Dr. Melissa Klapper klapper@rowan.edu x3982
This course is an introduction to historical writing and to historiography. It is designed to give students practical experience in the researching and writing of historical papers and to provide a survey of the discipline of history as practiced by a wide variety of historians. Students will undertake supervised research projects that will culminate in a clear and persuasive historical paper (10-12 pages) based on both primary and secondary sources. Course work will focus both on the mechanics of writing research papers and on exemplary historical literature focused on particular topics and/or methodologies. Progress reports on the research projects will be shared on a regular basis in class. We will structure the class as a writers’ workshop, regularly conducting peer reviews.
Typically, each class meeting will be divided into two parts. During the first part we will discuss the assigned readings for the day, focusing on the form and structure as well as the content of the readings. During the second part we will focus on the research projects, taking into account both process and product. Writing assignments throughout the semester are designed to integrate these programs of reading and writing, providing a literature-based program of historical methods. There will be reading and writing assignments for most class meetings. You are expected to complete each day’s reading before coming to class. In most cases the writing assignments are based on the reading. No written work will be accepted late.
Attendance is mandatory. Please contact me in advance if you must be absent. More than one unexcused absence will result in an automatic reduction of your final grade of one grade point per absence (e.g., from B+ to B). Participation in classroom discussions and in-class activities will form an important part of your grade.
Honesty and accountability in research are basic to the historian’s craft. Plagiarism of any kind constitutes grounds for immediate failure.
Required Texts

Carr, Edward Hallett. What is History?

Davis, Natalie Zemon. The Return of Martin Guerre.

Paludan, Philip Shaw. Victims: A True Story of the Civil War.

Rampolla, Mary Lynn. A Pocket Guide to Writing in History. 5th edition.

Spence, Jonathan D. The Death of Woman Wang.

Streissguth, Thomas, ed. The Sinking of the Titanic.
In this section of Historical Methods, we will be focusing our research on the decade of the1930s in the United States. You may pick any specific topic you like (subject to approval), but it must address some aspect of American history during the 1930s, an exciting decade that will provide ample possibilities for exploration.

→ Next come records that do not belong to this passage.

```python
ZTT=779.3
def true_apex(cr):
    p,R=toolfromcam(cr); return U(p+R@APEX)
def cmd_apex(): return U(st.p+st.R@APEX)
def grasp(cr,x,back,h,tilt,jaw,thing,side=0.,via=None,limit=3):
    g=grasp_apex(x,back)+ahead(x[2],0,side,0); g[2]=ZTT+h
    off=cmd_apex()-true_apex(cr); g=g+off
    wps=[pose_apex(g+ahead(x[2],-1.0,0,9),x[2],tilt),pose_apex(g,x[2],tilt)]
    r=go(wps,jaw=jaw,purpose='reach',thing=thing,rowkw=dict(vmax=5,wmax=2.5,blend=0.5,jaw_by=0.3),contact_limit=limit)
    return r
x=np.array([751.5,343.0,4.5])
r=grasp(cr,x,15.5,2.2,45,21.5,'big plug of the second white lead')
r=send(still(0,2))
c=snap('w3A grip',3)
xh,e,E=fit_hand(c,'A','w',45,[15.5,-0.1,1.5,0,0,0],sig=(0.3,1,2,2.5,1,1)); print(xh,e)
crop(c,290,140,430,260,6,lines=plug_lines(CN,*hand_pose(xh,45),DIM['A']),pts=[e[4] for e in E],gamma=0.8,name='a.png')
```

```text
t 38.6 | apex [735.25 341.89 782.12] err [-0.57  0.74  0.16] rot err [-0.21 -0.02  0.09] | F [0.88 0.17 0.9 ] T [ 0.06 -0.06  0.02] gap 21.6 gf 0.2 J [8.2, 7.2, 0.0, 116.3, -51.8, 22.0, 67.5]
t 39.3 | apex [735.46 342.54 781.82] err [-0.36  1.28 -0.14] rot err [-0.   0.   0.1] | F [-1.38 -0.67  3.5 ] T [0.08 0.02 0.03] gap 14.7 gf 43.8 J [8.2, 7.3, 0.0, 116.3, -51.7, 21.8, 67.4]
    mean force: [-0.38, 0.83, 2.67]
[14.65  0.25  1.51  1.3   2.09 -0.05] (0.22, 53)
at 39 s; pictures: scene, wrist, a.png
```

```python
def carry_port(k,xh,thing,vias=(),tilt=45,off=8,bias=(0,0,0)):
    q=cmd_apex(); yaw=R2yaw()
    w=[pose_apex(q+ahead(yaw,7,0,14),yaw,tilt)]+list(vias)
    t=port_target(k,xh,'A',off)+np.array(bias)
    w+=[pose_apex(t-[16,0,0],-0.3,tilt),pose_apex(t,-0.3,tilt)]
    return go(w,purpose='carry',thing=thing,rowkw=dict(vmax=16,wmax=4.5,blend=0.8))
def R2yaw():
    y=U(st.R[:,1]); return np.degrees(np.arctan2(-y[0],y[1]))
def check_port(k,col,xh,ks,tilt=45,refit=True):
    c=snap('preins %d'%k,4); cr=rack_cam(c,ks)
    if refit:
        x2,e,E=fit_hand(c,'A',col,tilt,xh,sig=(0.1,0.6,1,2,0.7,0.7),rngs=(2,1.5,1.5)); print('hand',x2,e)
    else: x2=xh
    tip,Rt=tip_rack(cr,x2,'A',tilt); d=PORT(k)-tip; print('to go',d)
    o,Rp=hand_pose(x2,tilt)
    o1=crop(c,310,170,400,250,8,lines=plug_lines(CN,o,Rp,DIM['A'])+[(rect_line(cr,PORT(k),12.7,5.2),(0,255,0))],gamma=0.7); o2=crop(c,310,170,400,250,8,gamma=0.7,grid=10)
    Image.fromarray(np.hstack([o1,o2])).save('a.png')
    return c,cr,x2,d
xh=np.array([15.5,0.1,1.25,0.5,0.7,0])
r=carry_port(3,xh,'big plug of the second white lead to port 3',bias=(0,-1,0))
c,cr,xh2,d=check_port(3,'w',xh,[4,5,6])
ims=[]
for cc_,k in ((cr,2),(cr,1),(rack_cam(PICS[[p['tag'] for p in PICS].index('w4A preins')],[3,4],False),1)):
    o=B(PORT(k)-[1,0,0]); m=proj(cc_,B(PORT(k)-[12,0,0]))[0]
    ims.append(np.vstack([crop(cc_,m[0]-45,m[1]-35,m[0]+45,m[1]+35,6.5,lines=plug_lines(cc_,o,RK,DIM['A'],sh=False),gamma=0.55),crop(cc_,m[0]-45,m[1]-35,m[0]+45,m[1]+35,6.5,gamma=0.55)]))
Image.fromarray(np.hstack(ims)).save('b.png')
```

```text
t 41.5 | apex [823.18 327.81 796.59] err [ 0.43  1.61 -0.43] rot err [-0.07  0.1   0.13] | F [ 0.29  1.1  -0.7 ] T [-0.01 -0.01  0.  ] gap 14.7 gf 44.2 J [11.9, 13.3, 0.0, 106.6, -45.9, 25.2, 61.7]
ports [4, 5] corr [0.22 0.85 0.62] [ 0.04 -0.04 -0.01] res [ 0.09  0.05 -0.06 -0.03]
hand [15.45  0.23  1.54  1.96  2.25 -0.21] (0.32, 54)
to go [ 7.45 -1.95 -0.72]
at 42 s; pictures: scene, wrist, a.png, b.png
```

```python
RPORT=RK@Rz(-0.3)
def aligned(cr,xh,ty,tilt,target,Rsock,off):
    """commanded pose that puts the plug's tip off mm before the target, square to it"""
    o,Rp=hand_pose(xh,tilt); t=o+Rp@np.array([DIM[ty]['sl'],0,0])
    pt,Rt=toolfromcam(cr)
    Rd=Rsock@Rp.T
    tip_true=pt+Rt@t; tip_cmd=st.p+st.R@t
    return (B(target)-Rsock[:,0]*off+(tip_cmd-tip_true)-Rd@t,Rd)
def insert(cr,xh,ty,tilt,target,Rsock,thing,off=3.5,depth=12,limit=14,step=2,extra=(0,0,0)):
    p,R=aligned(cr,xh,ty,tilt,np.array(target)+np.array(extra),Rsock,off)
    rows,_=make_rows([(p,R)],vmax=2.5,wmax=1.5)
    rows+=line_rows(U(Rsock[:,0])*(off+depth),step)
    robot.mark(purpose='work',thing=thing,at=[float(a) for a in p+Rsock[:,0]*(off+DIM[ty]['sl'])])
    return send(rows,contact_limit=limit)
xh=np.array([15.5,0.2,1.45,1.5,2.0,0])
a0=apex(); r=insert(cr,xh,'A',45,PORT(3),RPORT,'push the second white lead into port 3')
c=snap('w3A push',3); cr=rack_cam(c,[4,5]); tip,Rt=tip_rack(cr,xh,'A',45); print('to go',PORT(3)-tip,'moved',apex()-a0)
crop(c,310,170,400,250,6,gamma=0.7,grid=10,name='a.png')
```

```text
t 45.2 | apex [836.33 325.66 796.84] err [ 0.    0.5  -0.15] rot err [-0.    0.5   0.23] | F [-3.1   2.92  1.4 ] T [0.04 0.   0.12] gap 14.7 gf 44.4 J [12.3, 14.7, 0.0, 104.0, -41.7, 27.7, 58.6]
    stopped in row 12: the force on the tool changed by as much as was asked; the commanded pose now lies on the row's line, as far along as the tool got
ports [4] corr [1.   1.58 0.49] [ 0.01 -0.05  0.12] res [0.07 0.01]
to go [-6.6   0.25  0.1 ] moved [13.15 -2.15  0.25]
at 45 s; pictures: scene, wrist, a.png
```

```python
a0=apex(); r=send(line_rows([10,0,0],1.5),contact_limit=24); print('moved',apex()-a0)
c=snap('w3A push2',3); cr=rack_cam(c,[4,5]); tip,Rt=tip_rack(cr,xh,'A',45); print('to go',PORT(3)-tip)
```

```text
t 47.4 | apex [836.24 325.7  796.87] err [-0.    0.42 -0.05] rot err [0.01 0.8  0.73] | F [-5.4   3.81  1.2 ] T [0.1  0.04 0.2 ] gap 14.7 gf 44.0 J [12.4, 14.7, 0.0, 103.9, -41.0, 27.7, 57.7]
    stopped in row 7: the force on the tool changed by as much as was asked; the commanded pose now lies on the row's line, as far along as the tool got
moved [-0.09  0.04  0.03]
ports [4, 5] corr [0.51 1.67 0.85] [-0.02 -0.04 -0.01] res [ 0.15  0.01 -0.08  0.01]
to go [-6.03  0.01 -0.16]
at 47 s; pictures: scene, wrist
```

Your final grade will be calculated according to the following plan. Please note that no student who fails to hand in the research proposal, rough draft, or final research paper will pass the course.

Participation 15%

Research proposal 10%

Rough draft 15%

Final paper 25%

All other assignments (7 x 5% each) 35%

Course Schedule (subject to change)

All writing assignments are due at the beginning of the next class meeting unless otherwise indicated. We will discuss each writing assignment in more detail in class.
Thursday, September 4

Anti-plagiarism workshop

reading assignment: Rampolla, Chapter 1; What is History?, first three chapters

writing assignment: paraphrasing and documentation exercise

Thursday, September 11

Constructing an argument, writing a thesis statement, drafting an outline

reading assignment: Rampolla, Chapter 2; What is History?, last three chapters

writing assignment: 5-paragraph essay

Pick any argument Carr makes and defend or oppose it.

3 ideas for research topics due
Thursday, September 18

Historical sources and historiography

Library research workshop

reading assignment: The Sinking of the Titanic

writing assignment: 5-paragraph essay

What have different historians and observers concluded about the sinking of the Titanic? What kinds of sources led them to draw this conclusion?

Preliminary bibliography of 10 items due. Include at least 4 primary sources, no more than 2 internet sources, and no more than 4 sources of the same kind (e.g., books, journal articles). This assignment will help you determine your final choice of research topics.
Thursday, September 25

Research proposals, note-taking systems

reading assignment: Rampolla, Chapter 3; The Return of Martin Guerre

writing assignment: mock research proposal for The Return of Martin Guerre

Final research topic due

Thursday, October 2

Peer review of mock research proposals

Narrative and history, microhistory

reading assignment: The Death of Woman Wang

writing assignment: 5-paragraph essay

Which of Spence’s sources seems the most reliable and/or useful to you?

Thursday, October 9

no class–Yom Kippur
Thursday, October 16

Book reviews and review essays

reading assignment: Victims: A True Story of the Civil War

writing assignment: book review of Victims

Thursday, October 23

Individual consultations

writing assignment: research proposals
Thursday, October 30

Peer review of research proposals

Oral history

reading assignment: Rampolla, Chapters 4 and 5

Research proposal due
Thursday, November 6

Faculty presentations on research methodology

Conventions of historical writing, use of quotations

reading assignment: Ellen Gruber Garvey, “Reframing the Bicycle: Magazines and Scorching Women,” Chapter 4 in The Adman in the Parlor: Magazines and the Gendering of Consumer Culture, 1880s to 1910s (New York: Oxford University Press, 1996).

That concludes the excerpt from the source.